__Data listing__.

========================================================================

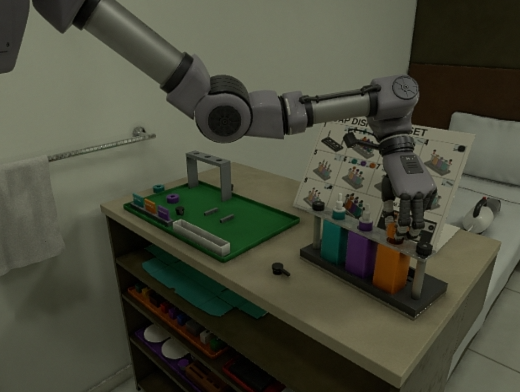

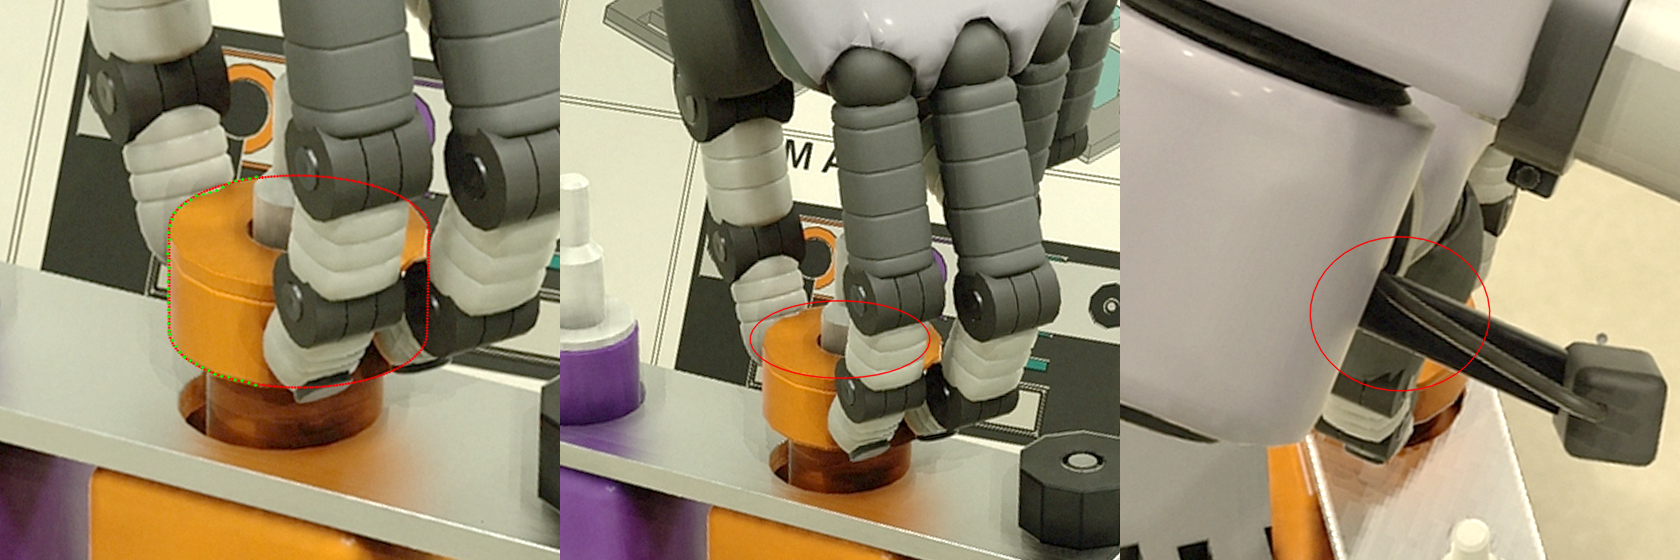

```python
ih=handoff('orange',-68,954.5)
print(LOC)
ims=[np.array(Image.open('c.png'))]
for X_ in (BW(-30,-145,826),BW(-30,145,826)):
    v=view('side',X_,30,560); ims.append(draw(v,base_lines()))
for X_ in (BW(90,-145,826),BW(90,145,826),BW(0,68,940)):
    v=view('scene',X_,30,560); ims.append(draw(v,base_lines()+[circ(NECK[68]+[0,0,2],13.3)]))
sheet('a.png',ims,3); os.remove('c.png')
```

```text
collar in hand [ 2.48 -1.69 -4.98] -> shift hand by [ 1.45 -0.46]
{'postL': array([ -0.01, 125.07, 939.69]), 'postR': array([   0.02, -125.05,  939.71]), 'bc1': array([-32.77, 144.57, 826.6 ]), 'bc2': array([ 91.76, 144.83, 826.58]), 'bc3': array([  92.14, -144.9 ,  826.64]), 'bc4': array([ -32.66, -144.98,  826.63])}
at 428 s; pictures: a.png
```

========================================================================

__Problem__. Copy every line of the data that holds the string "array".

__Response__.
ims=[np.array(Image.open('c.png'))]
{'postL': array([ -0.01, 125.07, 939.69]), 'postR': array([   0.02, -125.05,  939.71]), 'bc1': array([-32.77, 144.57, 826.6 ]), 'bc2': array([ 91.76, 144.83, 826.58]), 'bc3': array([  92.14, -144.9 ,  826.64]), 'bc4': array([ -32.66, -144.98,  826.63])}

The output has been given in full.